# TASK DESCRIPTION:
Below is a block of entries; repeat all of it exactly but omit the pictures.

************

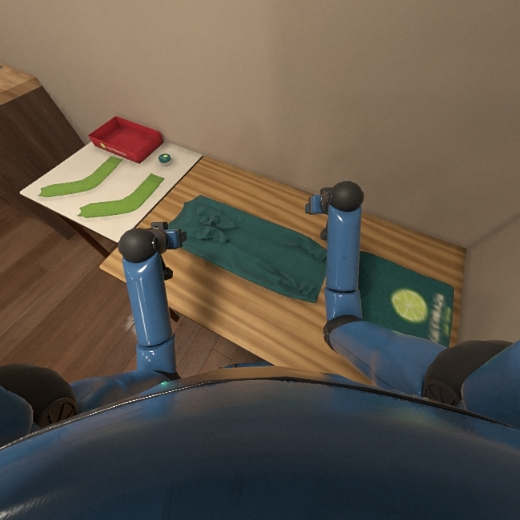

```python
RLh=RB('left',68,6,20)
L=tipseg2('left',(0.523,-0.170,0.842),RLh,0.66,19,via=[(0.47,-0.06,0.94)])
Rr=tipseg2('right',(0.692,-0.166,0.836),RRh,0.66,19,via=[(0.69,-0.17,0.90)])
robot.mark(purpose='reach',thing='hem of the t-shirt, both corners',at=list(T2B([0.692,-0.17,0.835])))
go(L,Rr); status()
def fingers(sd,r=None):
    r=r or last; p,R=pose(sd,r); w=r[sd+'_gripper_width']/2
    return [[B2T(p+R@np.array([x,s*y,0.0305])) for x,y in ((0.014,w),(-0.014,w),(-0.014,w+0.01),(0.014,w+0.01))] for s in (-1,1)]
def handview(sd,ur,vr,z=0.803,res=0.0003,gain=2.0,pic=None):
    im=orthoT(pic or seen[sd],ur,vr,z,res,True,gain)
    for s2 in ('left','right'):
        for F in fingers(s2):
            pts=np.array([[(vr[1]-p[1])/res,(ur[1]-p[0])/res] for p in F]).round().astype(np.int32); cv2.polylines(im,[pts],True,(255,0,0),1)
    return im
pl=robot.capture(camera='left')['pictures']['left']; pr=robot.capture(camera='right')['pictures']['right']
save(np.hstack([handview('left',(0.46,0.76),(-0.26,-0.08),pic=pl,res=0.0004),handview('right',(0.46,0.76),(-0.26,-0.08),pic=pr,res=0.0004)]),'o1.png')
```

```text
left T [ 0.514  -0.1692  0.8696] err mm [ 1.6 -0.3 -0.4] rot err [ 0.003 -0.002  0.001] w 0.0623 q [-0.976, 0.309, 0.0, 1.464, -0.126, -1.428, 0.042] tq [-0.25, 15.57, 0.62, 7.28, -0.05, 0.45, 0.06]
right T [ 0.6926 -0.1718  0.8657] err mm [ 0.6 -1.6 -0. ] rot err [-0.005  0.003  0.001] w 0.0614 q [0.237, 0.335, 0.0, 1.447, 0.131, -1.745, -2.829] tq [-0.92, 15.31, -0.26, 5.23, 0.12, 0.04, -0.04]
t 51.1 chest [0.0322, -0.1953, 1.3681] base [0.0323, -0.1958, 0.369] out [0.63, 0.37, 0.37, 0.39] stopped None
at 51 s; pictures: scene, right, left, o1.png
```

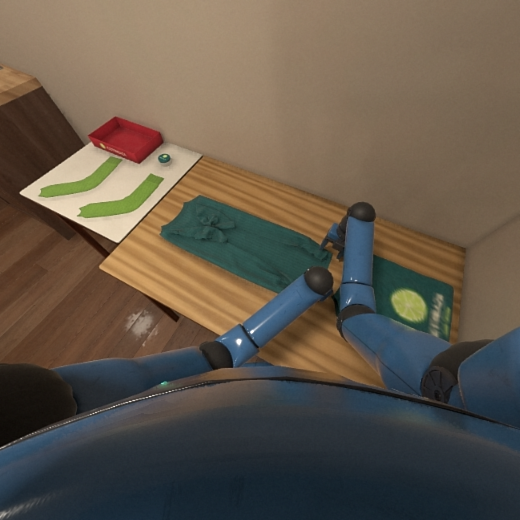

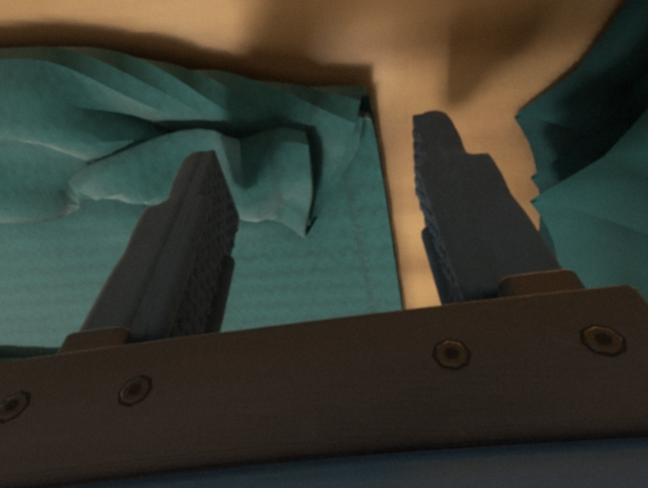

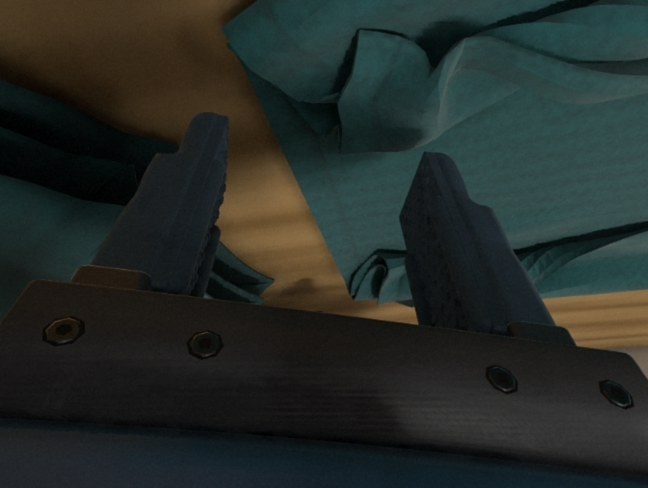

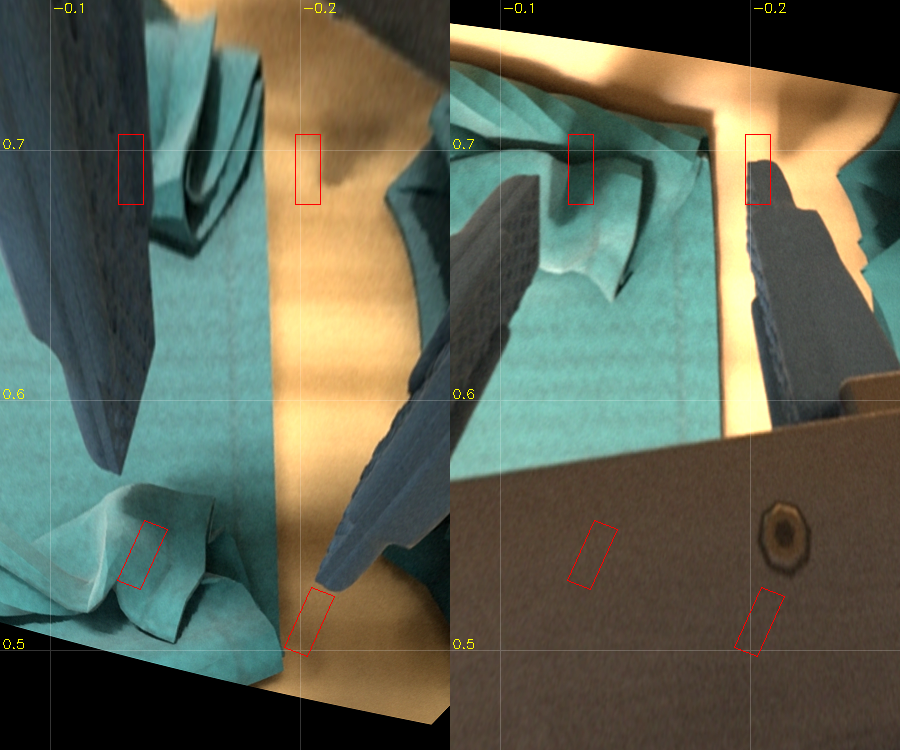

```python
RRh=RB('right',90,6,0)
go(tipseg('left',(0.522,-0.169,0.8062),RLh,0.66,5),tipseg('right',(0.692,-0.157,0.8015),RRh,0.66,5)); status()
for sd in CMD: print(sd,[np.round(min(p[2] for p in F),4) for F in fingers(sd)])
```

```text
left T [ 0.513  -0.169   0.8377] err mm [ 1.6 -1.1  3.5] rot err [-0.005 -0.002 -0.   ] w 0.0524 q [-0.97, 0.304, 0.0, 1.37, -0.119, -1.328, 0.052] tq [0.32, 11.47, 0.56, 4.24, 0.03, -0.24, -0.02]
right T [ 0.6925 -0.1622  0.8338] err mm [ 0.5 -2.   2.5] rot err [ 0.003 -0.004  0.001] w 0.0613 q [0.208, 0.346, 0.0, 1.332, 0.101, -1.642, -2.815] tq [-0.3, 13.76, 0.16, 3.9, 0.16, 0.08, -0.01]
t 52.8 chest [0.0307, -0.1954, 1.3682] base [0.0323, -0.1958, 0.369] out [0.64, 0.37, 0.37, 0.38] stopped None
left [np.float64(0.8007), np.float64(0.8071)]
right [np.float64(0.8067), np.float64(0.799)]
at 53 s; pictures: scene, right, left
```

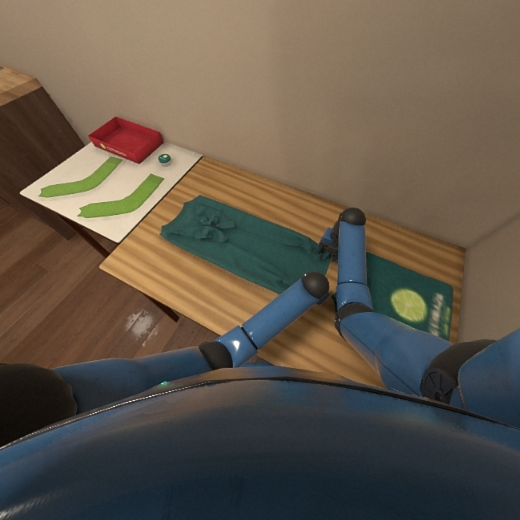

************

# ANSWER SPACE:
```python
RLh=RB('left',68,6,20)
L=tipseg2('left',(0.523,-0.170,0.842),RLh,0.66,19,via=[(0.47,-0.06,0.94)])
Rr=tipseg2('right',(0.692,-0.166,0.836),RRh,0.66,19,via=[(0.69,-0.17,0.90)])
robot.mark(purpose='reach',thing='hem of the t-shirt, both corners',at=list(T2B([0.692,-0.17,0.835])))
go(L,Rr); status()
def fingers(sd,r=None):
    r=r or last; p,R=pose(sd,r); w=r[sd+'_gripper_width']/2
    return [[B2T(p+R@np.array([x,s*y,0.0305])) for x,y in ((0.014,w),(-0.014,w),(-0.014,w+0.01),(0.014,w+0.01))] for s in (-1,1)]
def handview(sd,ur,vr,z=0.803,res=0.0003,gain=2.0,pic=None):
    im=orthoT(pic or seen[sd],ur,vr,z,res,True,gain)
    for s2 in ('left','right'):
        for F in fingers(s2):
            pts=np.array([[(vr[1]-p[1])/res,(ur[1]-p[0])/res] for p in F]).round().astype(np.int32); cv2.polylines(im,[pts],True,(255,0,0),1)
    return im
pl=robot.capture(camera='left')['pictures']['left']; pr=robot.capture(camera='right')['pictures']['right']
save(np.hstack([handview('left',(0.46,0.76),(-0.26,-0.08),pic=pl,res=0.0004),handview('right',(0.46,0.76),(-0.26,-0.08),pic=pr,res=0.0004)]),'o1.png')
```

```text
left T [ 0.514  -0.1692  0.8696] err mm [ 1.6 -0.3 -0.4] rot err [ 0.003 -0.002  0.001] w 0.0623 q [-0.976, 0.309, 0.0, 1.464, -0.126, -1.428, 0.042] tq [-0.25, 15.57, 0.62, 7.28, -0.05, 0.45, 0.06]
right T [ 0.6926 -0.1718  0.8657] err mm [ 0.6 -1.6 -0. ] rot err [-0.005  0.003  0.001] w 0.0614 q [0.237, 0.335, 0.0, 1.447, 0.131, -1.745, -2.829] tq [-0.92, 15.31, -0.26, 5.23, 0.12, 0.04, -0.04]
t 51.1 chest [0.0322, -0.1953, 1.3681] base [0.0323, -0.1958, 0.369] out [0.63, 0.37, 0.37, 0.39] stopped None
at 51 s; pictures: scene, right, left, o1.png
```





```python
RRh=RB('right',90,6,0)
go(tipseg('left',(0.522,-0.169,0.8062),RLh,0.66,5),tipseg('right',(0.692,-0.157,0.8015),RRh,0.66,5)); status()
for sd in CMD: print(sd,[np.round(min(p[2] for p in F),4) for F in fingers(sd)])
```

```text
left T [ 0.513  -0.169   0.8377] err mm [ 1.6 -1.1  3.5] rot err [-0.005 -0.002 -0.   ] w 0.0524 q [-0.97, 0.304, 0.0, 1.37, -0.119, -1.328, 0.052] tq [0.32, 11.47, 0.56, 4.24, 0.03, -0.24, -0.02]
right T [ 0.6925 -0.1622  0.8338] err mm [ 0.5 -2.   2.5] rot err [ 0.003 -0.004  0.001] w 0.0613 q [0.208, 0.346, 0.0, 1.332, 0.101, -1.642, -2.815] tq [-0.3, 13.76, 0.16, 3.9, 0.16, 0.08, -0.01]
t 52.8 chest [0.0307, -0.1954, 1.3682] base [0.0323, -0.1958, 0.369] out [0.64, 0.37, 0.37, 0.38] stopped None
left [np.float64(0.8007), np.float64(0.8071)]
right [np.float64(0.8067), np.float64(0.799)]
at 53 s; pictures: scene, right, left
```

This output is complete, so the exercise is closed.